Шарп посмотрел на инженера, и внутри у него все сжалось. А тот только плечами пожал.
— Я же говорил вам: дело обстоит не так просто. Если испанский полк идет в Вальделаказа, сэр Артур считает, что ради соблюдения дипломатических норм он должен послать и британский полк. Продемонстрировать мощь или что-то в этом роде. — Хоган взглянул на ровные ряды солдат, а потом снова на Шарпа. — Сэр Генри Симмерсон и его бравые ребята отправляются с нами.
— Иными словами, мы должны будем подчиняться его приказам, — простонал Шарп.
— Не совсем. — Хоган поджал губы. — Строго говоря, приказывать вам буду я.
Слова прозвучали официально, точно инженер временно поменял профессию и превратился в адвоката. Шарп бросил на него удивленный взгляд. Могла быть только одна причина, по которой Уэлсли отдал Шарпа и его стрелков в подчинение Хогану, а не Симмерсону, и заключалась она в том, что генерал не доверяет сэру Генри.
Шарп по-прежнему не понимал, какая может возникнуть в нем нужда; Хогана будут защищать два полных батальона — по меньшей мере полторы тысячи человек.
— Генерал предполагает, что нам придется встретиться с французами?
Хоган пожал плечами.
— Испанцы говорят, что у французов на южном берегу целый полк кавалерии, усиленный артиллерией, они с самой весны охотятся за партизанами. Уэлсли думает, что противник попытается воспрепятствовать нам.
— Я все равно не понимаю, мы-то зачем?
— Возможно, вы мне и не нужны. — Хоган улыбнулся. — Но на ближайший месяц не намечено никаких военных действий; французы сначала позволят нам углубиться на территорию Испании и только потом пойдут в наступление, в Вальделаказа может возникнуть заваруха. Я хочу иметь рядом кого-нибудь, кому мог бы доверять. Вы нужны мне... ну, на всякий случай.
Шарп улыбнулся.
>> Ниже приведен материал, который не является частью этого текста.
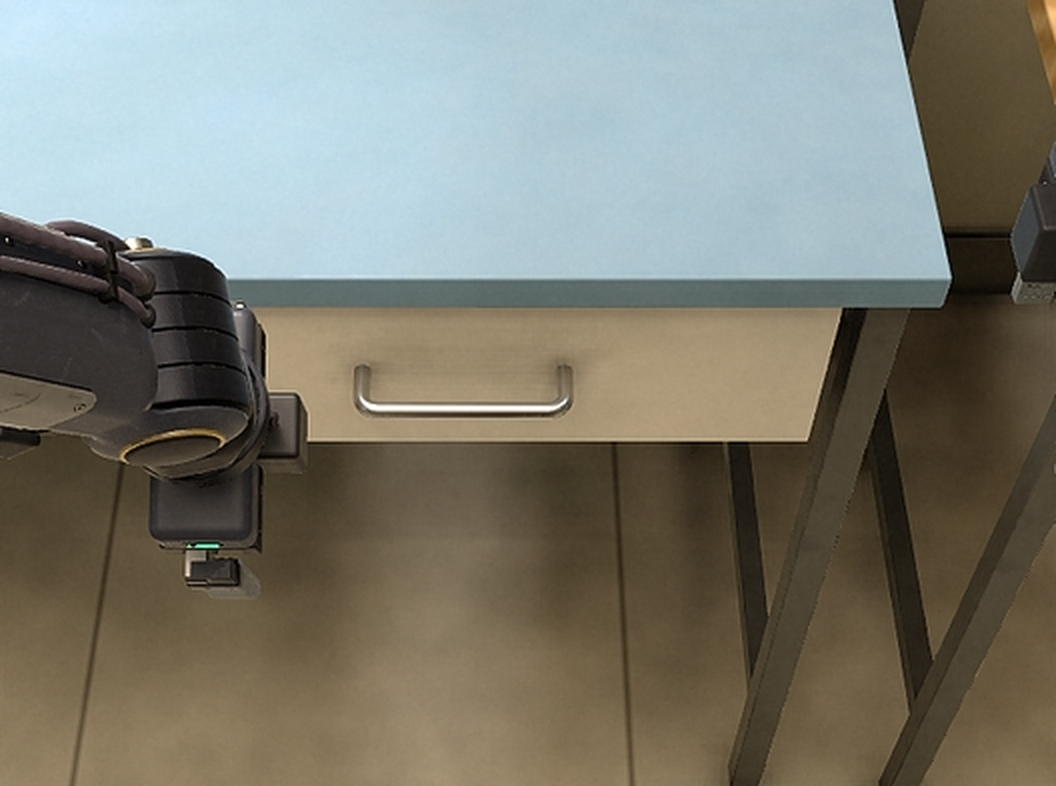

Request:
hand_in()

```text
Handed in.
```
Хорошенькое дело — нянчиться с полковником ополчения, который возомнил себя всезнающим!
— Для вас, сэр, с удовольствием. Хоган улыбнулся ему в ответ.
— Кто знает? В жизни всякое бывает. Тем более что она поедет с нами.
Шарп проследил за взглядом Хогана и увидел, что девушка, одетая во все черное, помахала рукой какому-то офицеру из Южного Эссекского. Как показалось Шарпу, блондину в безупречной форме, на коне, который, вероятно, стоил больше, чем чин самого всадника. Девушка подстегнула свою лошадь, слуга на муле последовал за ней; они присоединились к батальону, шагавшему по дороге, ведущей в Каштелу-Бранку. Площадь снова опустела, пыль оседала в лучах палящего солнца, а Шарп откинулся на спинку своего стула и расхохотался.
— Что тут смешного? — спросил Хоган. Шарп указал рукой, в которой держал кружку
с бренди, на потрепанный мундир и рваные брюки Харпера.
— Боюсь, сэру Генри не очень понравятся его новые союзники.
Лицо сержанта по-прежнему оставалось мрачным.
— Господи, спаси Ирландию.
— Аминь. — Хоган поднял свою кружку.